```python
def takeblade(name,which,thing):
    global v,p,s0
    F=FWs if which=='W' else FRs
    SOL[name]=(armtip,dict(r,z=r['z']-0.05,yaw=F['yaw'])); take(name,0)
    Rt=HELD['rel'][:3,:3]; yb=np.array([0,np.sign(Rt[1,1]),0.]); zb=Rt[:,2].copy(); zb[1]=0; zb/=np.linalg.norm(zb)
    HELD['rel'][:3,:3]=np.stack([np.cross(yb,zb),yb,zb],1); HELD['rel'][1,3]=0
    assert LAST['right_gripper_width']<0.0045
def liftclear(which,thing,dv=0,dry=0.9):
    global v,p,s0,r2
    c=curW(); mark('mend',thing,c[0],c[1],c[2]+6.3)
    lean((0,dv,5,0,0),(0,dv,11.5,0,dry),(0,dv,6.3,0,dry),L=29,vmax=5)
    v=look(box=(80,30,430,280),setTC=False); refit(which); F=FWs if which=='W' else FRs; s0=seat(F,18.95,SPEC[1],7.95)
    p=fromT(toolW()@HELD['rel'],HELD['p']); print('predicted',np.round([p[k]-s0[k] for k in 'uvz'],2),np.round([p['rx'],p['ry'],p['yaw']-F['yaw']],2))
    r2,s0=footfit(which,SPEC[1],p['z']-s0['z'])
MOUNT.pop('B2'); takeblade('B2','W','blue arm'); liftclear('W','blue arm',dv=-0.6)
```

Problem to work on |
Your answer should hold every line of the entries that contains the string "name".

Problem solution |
def takeblade(name,which,thing):
    SOL[name]=(armtip,dict(r,z=r['z']-0.05,yaw=F['yaw'])); take(name,0)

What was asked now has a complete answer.